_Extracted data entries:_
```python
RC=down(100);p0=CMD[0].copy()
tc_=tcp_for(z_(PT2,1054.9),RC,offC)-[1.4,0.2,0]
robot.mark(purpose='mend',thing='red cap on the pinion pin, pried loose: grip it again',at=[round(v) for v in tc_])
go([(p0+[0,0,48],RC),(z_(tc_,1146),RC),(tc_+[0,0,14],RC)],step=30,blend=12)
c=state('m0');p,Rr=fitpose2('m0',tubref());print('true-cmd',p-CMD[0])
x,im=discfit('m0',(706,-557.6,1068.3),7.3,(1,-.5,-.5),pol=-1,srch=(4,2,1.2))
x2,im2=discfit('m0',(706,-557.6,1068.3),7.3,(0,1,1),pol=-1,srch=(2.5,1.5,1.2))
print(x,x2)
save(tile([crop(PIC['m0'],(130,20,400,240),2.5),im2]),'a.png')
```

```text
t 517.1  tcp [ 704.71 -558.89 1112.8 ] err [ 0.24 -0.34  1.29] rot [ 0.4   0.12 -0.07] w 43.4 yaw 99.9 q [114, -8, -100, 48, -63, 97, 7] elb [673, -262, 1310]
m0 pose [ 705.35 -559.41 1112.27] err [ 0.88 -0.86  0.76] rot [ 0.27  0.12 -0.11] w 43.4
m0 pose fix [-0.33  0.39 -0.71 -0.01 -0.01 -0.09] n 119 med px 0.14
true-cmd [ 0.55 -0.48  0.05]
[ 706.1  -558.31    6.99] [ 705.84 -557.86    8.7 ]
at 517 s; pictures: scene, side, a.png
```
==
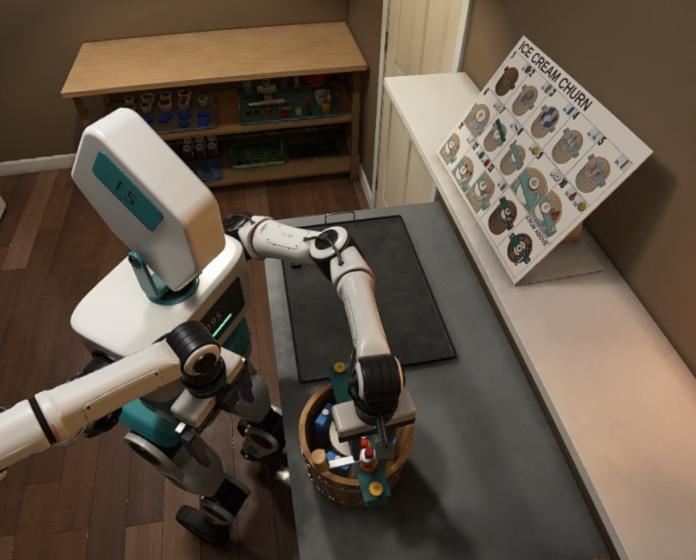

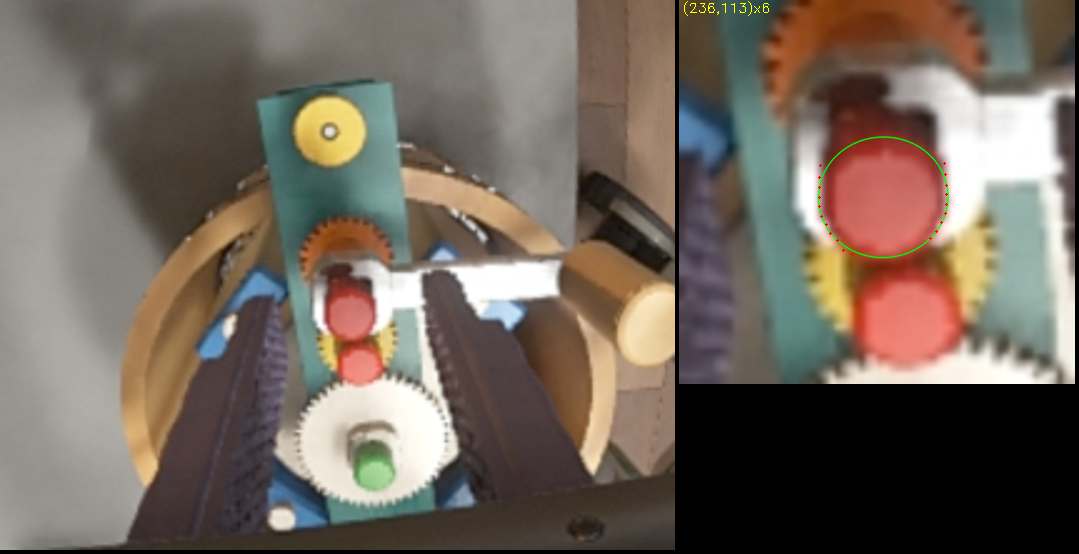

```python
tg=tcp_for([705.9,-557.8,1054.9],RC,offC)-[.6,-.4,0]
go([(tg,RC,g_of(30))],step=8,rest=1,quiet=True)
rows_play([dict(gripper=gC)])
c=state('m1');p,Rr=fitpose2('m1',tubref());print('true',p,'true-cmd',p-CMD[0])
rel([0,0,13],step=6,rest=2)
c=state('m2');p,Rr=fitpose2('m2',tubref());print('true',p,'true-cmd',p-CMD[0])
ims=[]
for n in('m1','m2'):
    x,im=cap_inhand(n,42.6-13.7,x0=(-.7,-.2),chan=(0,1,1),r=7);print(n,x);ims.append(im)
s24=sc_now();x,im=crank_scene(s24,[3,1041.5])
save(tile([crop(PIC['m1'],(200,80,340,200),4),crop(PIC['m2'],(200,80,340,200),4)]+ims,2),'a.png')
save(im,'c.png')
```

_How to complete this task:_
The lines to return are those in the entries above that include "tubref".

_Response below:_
c=state('m0');p,Rr=fitpose2('m0',tubref());print('true-cmd',p-CMD[0])
c=state('m1');p,Rr=fitpose2('m1',tubref());print('true',p,'true-cmd',p-CMD[0])
c=state('m2');p,Rr=fitpose2('m2',tubref());print('true',p,'true-cmd',p-CMD[0])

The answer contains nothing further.